Il a tenté de banaliser sa relation avec Pierre Bibeau, bien qu'il l'ait personnellement invité dans la loge de Cima+ au hockey et ait joué au golf avec lui. «Je ne dis pas que je ne connais pas M. Bibeau, là, je le connais, mais je... je... oui je... J'invitais Pierre Bibeau parce que je considérais que c'était quelqu'un d'important au Québec, que je connaissais, et qui pouvait se retrouver à différents endroits.»

Mais Me Crépeau a alors lu des passages de l'agenda de Pierre Bibeau énonçant quelques rencontres avec M. Olechnowicz en 2005, 2009 et 2010.

«C'est lui qui m'appelait pour me dire 'Line (Beauchamp, l'ex-ministre) a un cocktail, peux-tu venir'?» a relaté le témoin.

M. Bibeau était vice-président chez Loto-Québec et, pourtant, Cima+ n'avait pas de lien d'affaires avec Loto-Québec à l'époque. «Donc c'est une relation personnelle avec M. (Pierre) Bibeau et avec des gens du Parti libéral (que vous aviez)?» lui a demandé Me Crépeau.

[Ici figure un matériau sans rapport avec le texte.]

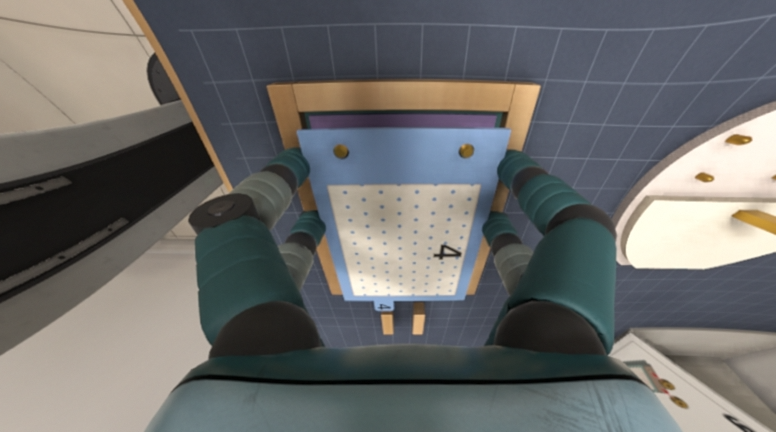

«Oui», a-t-il fini par admettre.

C'est un vice-président de Cima+, François Plourde, qui s'occupait de récolter les chèques pour le Parti québécois. M. Olechnowicz ignore donc si un objectif avait été fixé. Il a entendu parler d'une «rumeur» de 100 $ par employé.

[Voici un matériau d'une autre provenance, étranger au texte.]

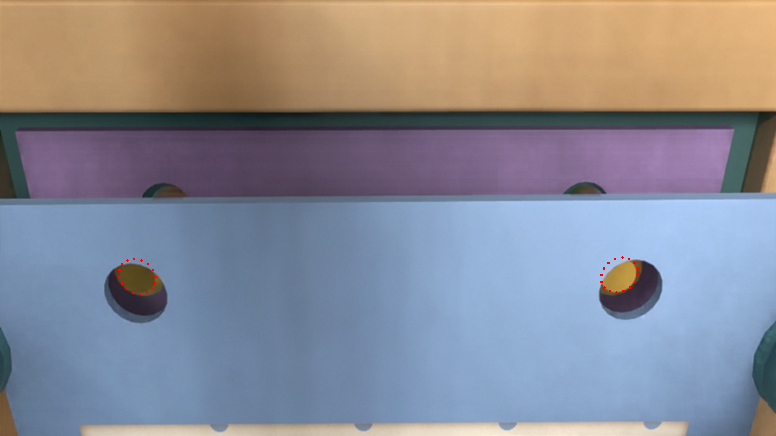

L'Action démocratique a aussi sollicité Cima+ par l'intermédiaire de Léo Housakos, plus tard nommé sénateur. M. Housakos l'a appelé à compter de 2002. Il demandait «le plus possible mais ne fixait pas d'objectif», a relaté M. Olechnowicz. Il le rencontrait une fois l'an.

Et Cima+ a aussi dû donner à la ville de Laval, puisqu'elle a acheté une firme qui devait déjà y donner sa quote-part des contrats au palier municipal. M. Olechnowicz avait demandé au dirigeant local s'il était possible de ne pas donner d'argent, mais la réponse a été claire: «si on fait ça, on n'aura plus de contrats», a-t-il rapporté.

À Laval, c'était «en majorité» de l'argent comptant, et non des chèques que Cima+ devait donner. Et pour obtenir suffisamment d'argent comptant, la firme de génie avait recours à de la fausse facturation à l'aide d'entreprises collaboratrices, a-t-il admis. Des documents déposés devant la commission font état de 3 millions $ de fausses factures.

À Montréal, M. Olechnowicz n'a toutefois jamais donné à Bernard Trépanier, le collecteur de fonds pour Union Montréal, le parti de l'ex-maire Gérald Tremblay.